【その時音楽シーンが動いた #3】“月9の時代”と“CDバブル” 2つの扉を開けた伝説ドラマの主題歌「ラブ・ストーリーは突然に」
カラオケボックスとCDシングルにより新たな“ヒットの方程式”が確立
ヒットの要因としては、楽曲の完成度もさることながら、高視聴率を毎週獲得する話題のドラマで繰り返し使用されたことが挙げられよう。「東ラブ」プロデューサーの大多亮(フジテレビ)は88年1月期の「君の瞳をタイホする!」を皮切りに高視聴率作品を量産していたが、ドラマ制作では「音楽」「ファッション」「ロケ地」の3要素を重視。「男女7人夏物語」(TBS系)を源流とする恋愛群像劇を若者向けにアレンジしたラブコメディ路線を「月9(月曜夜9時枠)」や「木10(木曜夜10時枠)」で展開し、トレンディードラマの一大ブームを巻き起こしていた。
90年10月期の「すてきな片想い」以降は切ない恋を描く純愛路線にシフトするが、音楽を効果的に使用する手法は継続。「東ラブ」ではオープニングカットのみならず、クライマックスでも必ず「ラブ・ストーリーは突然に」が流れたため、視聴者にはサブリミナル的に主題歌が刷り込まれていった。
もちろん大ヒットしたドラマ関連曲はそれ以前にも存在した。昭和期には名演出家・久世光彦が手がけた「水曜劇場」(TBS系)や大映テレビ制作のドラマなどから数々のヒット曲が生まれている。しかしアナログ盤時代はミリオンセラー自体が年に2~3曲。ドラマ発のミリオンは、中村雅俊「ふれあい」(日本テレビ系「われら青春!」劇中歌)、さくらと一郎「昭和枯れすゝき」(TBS系「時間ですよ昭和元年」挿入歌)、長渕剛「とんぼ」(TBS系「とんぼ」主題歌)の3曲しかなかった。
だが平成に入って(89年)状況が一変する。背景にはカラオケボックスとCDシングルの普及があった。80年代後半に登場したカラオケボックスは、それまで夜の繁華街が中心だったカラオケ文化を若年層にも定着させることに貢献。88年に登場した8cmのCDシングルは、再生機の普及とカラオケ練習用という需要に支えられて市場規模を急速に拡大していく。

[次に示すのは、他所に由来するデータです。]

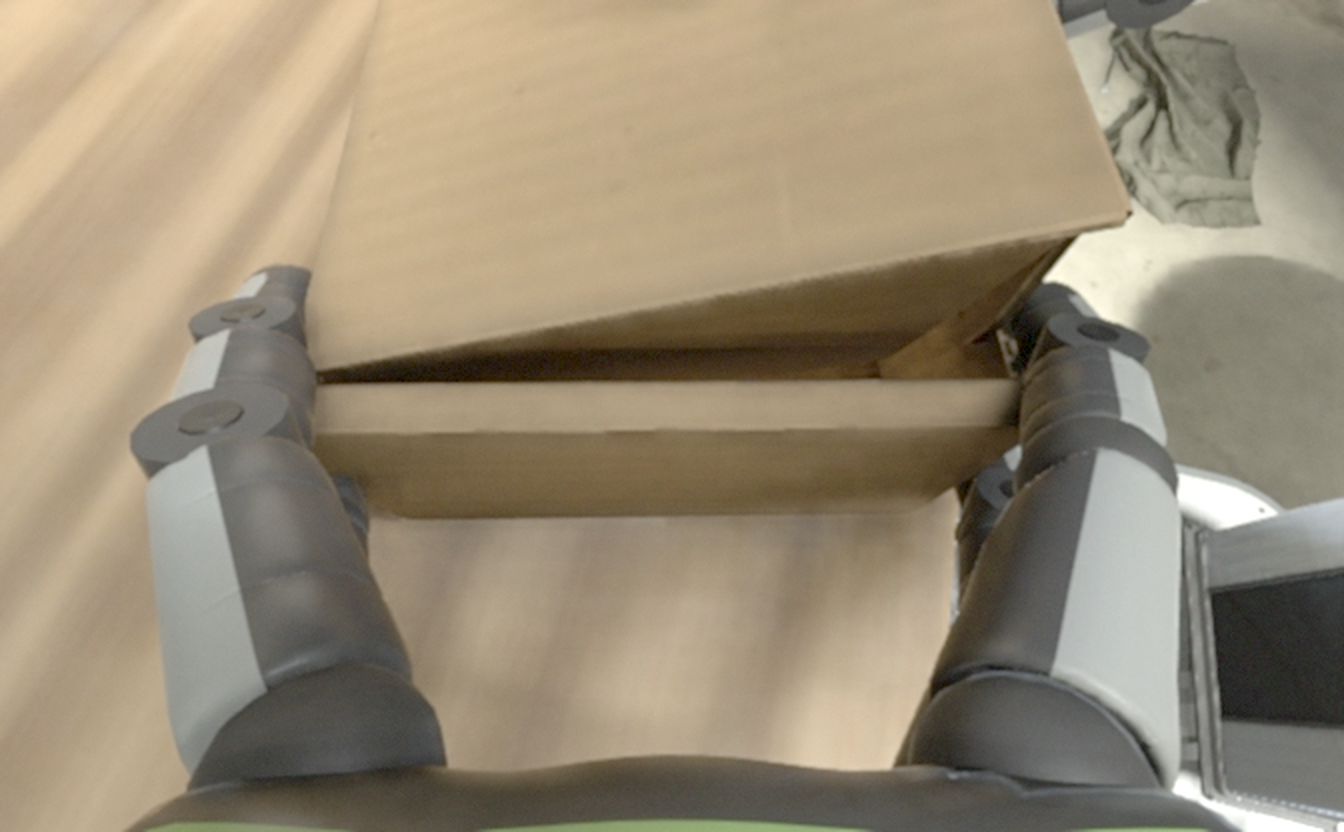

そんな環境が整いつつある時に登場したのが「ラブ・ストーリーは突然に」であった。「話題のドラマを観る」→「主題歌のCDを買う」→「いち早く覚えてカラオケで歌う」という、新しい“ヒットの方程式”を確立した同作は、ドラマとのタイアップがそれまで以上に有効な手段であることを知らしめ、多くのフォロワーを生みだした。
実際、ドラマ発のメガヒットは91年以降、急増し、97年までに63曲ものミリオンセラーが誕生する。放送枠別に見ると、1位はフジテレビの「月9」で14曲、2位はやはりフジテレビの「木10」で9曲、3位が日本テレビの「土9」で7曲。98年以降はどの枠も勢いを失っていくので、この7年間が「ドラマタイアップ」が最も熱かった時期といえるだろう。その黄金時代の扉を開き、“月9ブランド”を揺るぎないものとしたのが「東ラブ」と「ラブ・ストーリーは突然に」だったのである。